I had been using a Verio IQ for several months. One night I was feeling off so I tested it said I was 165 but I really felt like it was oddly low. So I continued to check but my blood sugar seemed to stay between 170-150 range. I kept watching it because it seemed odd. John was working that night so I knew it would just be Duchess and I tonight at home. Duchess kept alerting but every time I tested it was in that range. I know my CGM was showing I was lower in the 70's so I was not sure what was going on. So I left things alone. I know I remember reading a book and that was the last thing I remember that night. I remember waking up to John holding me up against the bed. He said to me you just had a seizure. I guess when John came home Duchess alerted him that something was wrong he ran to the bedroom and found me in a very incoherent state. Then I started to seize. John grabbed the glucagon and injected me. Then he grabbed my meter and tested it said I was 125 he knew that could not be. So he grabbed his meter it read LOW. So my meter was over a hundred points off. If I had know I was low I would have treated it but since my meter was saying other wise I didn't react.
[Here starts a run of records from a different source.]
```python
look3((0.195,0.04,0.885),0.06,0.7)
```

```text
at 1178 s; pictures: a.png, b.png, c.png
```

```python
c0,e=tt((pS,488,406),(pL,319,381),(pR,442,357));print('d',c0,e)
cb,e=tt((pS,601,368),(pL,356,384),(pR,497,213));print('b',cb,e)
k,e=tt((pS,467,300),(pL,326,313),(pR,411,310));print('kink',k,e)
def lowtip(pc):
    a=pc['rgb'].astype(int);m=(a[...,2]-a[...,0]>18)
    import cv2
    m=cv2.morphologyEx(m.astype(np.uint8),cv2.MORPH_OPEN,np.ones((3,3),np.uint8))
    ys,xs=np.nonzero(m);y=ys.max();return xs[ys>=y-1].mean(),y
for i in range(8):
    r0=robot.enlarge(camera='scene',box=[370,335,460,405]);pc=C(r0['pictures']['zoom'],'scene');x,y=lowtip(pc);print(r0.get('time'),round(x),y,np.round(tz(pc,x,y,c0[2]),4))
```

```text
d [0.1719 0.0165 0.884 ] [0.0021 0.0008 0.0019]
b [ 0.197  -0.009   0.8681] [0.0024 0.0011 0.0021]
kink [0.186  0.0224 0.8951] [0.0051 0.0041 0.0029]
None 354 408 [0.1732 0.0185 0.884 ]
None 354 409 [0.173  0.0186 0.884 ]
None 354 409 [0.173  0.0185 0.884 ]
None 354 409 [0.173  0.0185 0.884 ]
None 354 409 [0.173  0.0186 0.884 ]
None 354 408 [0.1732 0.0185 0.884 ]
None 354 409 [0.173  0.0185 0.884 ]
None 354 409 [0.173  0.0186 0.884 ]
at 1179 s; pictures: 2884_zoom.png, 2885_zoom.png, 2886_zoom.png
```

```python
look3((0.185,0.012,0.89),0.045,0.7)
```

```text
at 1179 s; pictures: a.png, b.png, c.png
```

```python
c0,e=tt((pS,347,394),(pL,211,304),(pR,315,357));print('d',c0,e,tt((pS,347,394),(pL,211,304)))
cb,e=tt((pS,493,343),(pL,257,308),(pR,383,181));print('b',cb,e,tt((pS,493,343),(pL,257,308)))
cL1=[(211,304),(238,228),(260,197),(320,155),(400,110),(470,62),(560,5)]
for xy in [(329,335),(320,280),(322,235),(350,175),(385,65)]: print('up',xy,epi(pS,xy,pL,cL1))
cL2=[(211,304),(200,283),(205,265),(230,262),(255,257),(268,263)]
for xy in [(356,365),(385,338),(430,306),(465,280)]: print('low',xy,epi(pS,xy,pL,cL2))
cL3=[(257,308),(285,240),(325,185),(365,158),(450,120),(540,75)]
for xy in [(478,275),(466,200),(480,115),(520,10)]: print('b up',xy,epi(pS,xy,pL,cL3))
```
                                                                

I know I am very upset that I had a seizure because of the meter being off and it brings back the fact that meters need to be more accurate especially since we all rely on them being accurate. I know after that experience I will never again use a Verio meter. I am back to using my old one touch meter which seems to be accurate. I have learned some lessons from this experience. I know now I am now battling to keep seizures at bay not because I didnt test but because my meter was wrong. I also know if my blood sugar had been slightly higher most likely I would have check with my back up meter. I know times like these I am grateful to have Duchess and John around. I also felt incredibly guilty because I didn't realize sooner that my meter had an issue. I know I felt overwhelmed with sadness and guilt over what happened and John assured me that it was not my fault. I know now I am working very hard to keep seizures as bay but the next couple of months will carry more risks of seizures.

I know I will always struggle with things but I am also so pleased that Duchess loves living in Sonoma as much as me. I know I am hoping that our life will be better here and so far it has really been so much less stressful so far. I know I feel better than I have in a long time. I will be trying to blog more as I can in between searching for jobs and settling into my new life. Thank you again for your patience while I took a break from the blog.